Aktor Ancaman Nigeria Menawarkan $1 juta kepada Orang Dalam untuk Menanam Ransomware

  • Whatsapp
Aktor Ancaman Nigeria Menawarkan $1 juta kepada Orang Dalam untuk Menanam Ransomware

 

Para peneliti di Abnormal Security telah mengidentifikasi aktor ancaman Nigeria yang mencoba merekrut karyawan dengan menawarkan mereka untuk membayar $ 1 juta dalam Bitcoin untuk menyebarkan ransomware Black Kingdom di komputer perusahaan atau server Windows sebagai bagian dari skema ancaman orang dalam.

“Pengirim memberitahu karyawan bahwa jika mereka dapat menyebarkan ransomware di komputer perusahaan atau server Windows, maka mereka akan dibayar $1 juta dalam bentuk uang. Bitcoinatau 40% dari uang tebusan yang diperkirakan $2,5 juta. Karyawan tersebut diberitahu bahwa mereka dapat meluncurkan ransomware secara fisik atau jarak jauh. Pengirim menyediakan dua metode untuk menghubungi mereka jika karyawan tertarik—akun email Outlook dan nama pengguna Telegram,peneliti menjelaskan dalam sebuah laporan yang diterbitkan pada hari Kamis.
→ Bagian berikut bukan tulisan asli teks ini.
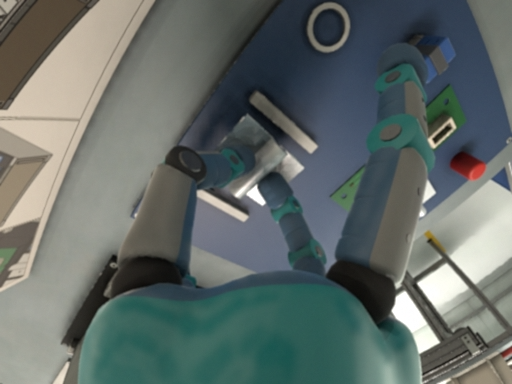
Sebelumnya pada bulan Maret, Black Kingdom, juga dikenal sebagai DemonWare, menarik perhatian para peneliti ketika penyerang ditemukan menyalahgunakan kerentanan ProxyLogon yang mempengaruhi Microsoft Exchange Server untuk menginfeksi sistem yang belum ditambal dengan jenis ransomware.

Peneliti keamanan mengidentifikasi dan memblokir email phishing pada 12 Agustus yang meminta penerima untuk menginfeksi jaringan majikan mereka dengan ransomware.Para peneliti membuat identitas palsu untuk berkomunikasi dengan operator ransomware — yang menggunakan nama layar “Pablo”.

Crane Hassold, direktur intelijen ancaman untuk Abnormal Security, berkomunikasi dengan operator ransomware melalui telegram dan mampu membujuk dalang untuk mengirim apa yang ternyata merupakan file bernama “Walletconnect (1).exe” yang berisi ransomware. Jumlah permintaan tebusan yang direncanakan berubah, turun dari $2,5 juta menjadi $120.000.

“Pada satu titik dalam percakapan, kami bertanya kepada aktor apakah dia telah membuat ransomware sendiri atau apakah dia hanya menggunakannya. Aktor tersebut memberi tahu kami bahwa dia ‘memprogram perangkat lunak menggunakan bahasa python. Namun pada kenyataannya, semua kode untuk DemonWare tersedia secara gratis di GitHub. … Dalam hal ini, aktor kami hanya perlu mengunduh ransomware dari GitHub dan merekayasa secara sosial seseorang untuk menyebarkan malware untuk mereka,” tulis Hassold dalam posting blog.

Penggunaan malware DemonWare “menunjukkan daya tarik ransomware-as-a-service, karena menurunkan penghalang masuk bagi aktor yang kurang canggih secara teknis untuk masuk ke ruang ransomware,” tambah Hassold.

Para peneliti percaya bahwa operator ransomware dengan siapa mereka berkomunikasi kemungkinan adalah orang Nigeria, “berdasarkan informasi yang ditemukan di situs perdagangan Naira (mata uang Nigeria) dan situs web platform media sosial Rusia”.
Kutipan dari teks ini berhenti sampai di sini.